Mumsnet has not checked the qualifications of anyone posting here. If you need help urgently or expert advice, please see our domestic violence webguide and/or relationships webguide. Many Mumsnetters experiencing domestic abuse have found this thread helpful: Listen up, everybody

Mil contacting my mum about me

143 replies

Eslteacher06 · 10/04/2021 20:35

I'll try and be brief and objective

I don't get on with my mil. Since having my eldest 5 years ago, I've felt like she doesn't respect my wishes when it comes to my kids and tries to undermine me. My biggest trigger is being ignored which gets me so angry I have been known to snap at her.

Examples over the years include coming out to "help" me put the washing on the line, but really it's to tell me I'm doing it wrong (?!). Or giving my DD juice to bed when I asked her not too. When it's brought up I get "oh it was just a little bit".

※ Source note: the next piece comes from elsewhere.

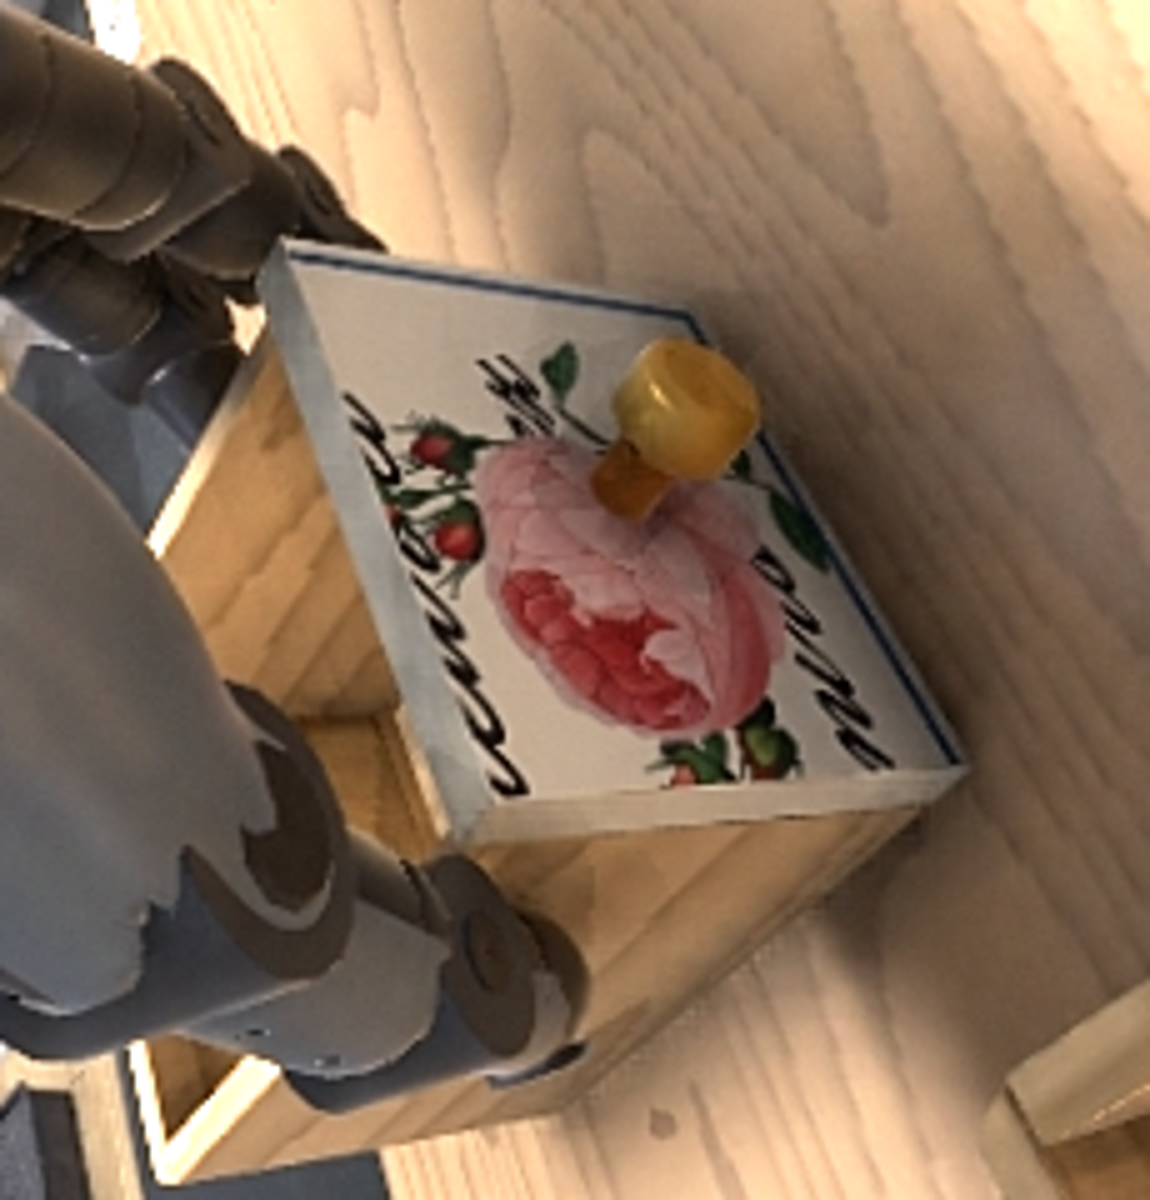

When we ask her to babysit, she Huff's and puffs. One time, I needed to take DD2 to a+e overnight when my husband worked away, and she really dragged her heels about looking after DD1. That really upset me

Last lockdown, she was not respecting the rules, and it was driving me mad. Ok, do your thing, but don't expect to come in my house or see me. She also has a drinking problem and was hospitalised last year. She tried to make out it wasn't through drink, but the doctor said otherwise. (She used to send me pissed up texts telling me that I hated her and stuff)

Anyhoo...last August, I had enough. The only thing DH and I argue about is her. He agrees with me many times, but won't tell her to back off unless it gets really bad. And he hates me telling him how bad his mum is.

I've really felt better not being around her, so imagine my surprise that she turns up unannounced on my birthday. I was getting ready upstairs and had no idea why she was there. I didn't want to see her (mainly because I've put on weight since lockdown and I know she will go back saying this to her family). So my husband spoke to her at the door. I found out later she had come to give me a birthday card with money in it. This was completely unexpected because I've not seen or spoken to her for 7 months. I told my husband to tell her thanks.

Imagine my surprise when I speak to my mum that mil had been in contact with her saying how hurt she was that I didn't come to the door?! This isn't the first time she has spoken about me to her.

Am I unreasonable to be annoyed at her speaking to my own mother about me?

How shall I navigate this? I could be dead in a coffin and she'd still complain about me... I'm just tired of being discredited! It feels so unfair!

OP posts:
Eslteacher06 · 11/04/2021 11:41

@LookItsMeAgain you've put it far better than I have! Thank you.

OP posts:
katy1213 · 11/04/2021 11:46

You sound very rude. You don't tell your husband to thank her - if you can't bear to pick up the phone and speak to herm, then you write a note and post it.
What does it matter if she likes to hang the washing differently?
You do sound very immature. You shouldn't be using her for baby-sitting when it suits you, especially if she has a drink problem.

Cherrysoup · 11/04/2021 11:47

And once more, I am amazed that a mil has the OP’s mum’s details to contact her! My mum did not have my mil’s phone number, they didn’t live anywhere near each other, why would they want to be in contact anyway? Weird.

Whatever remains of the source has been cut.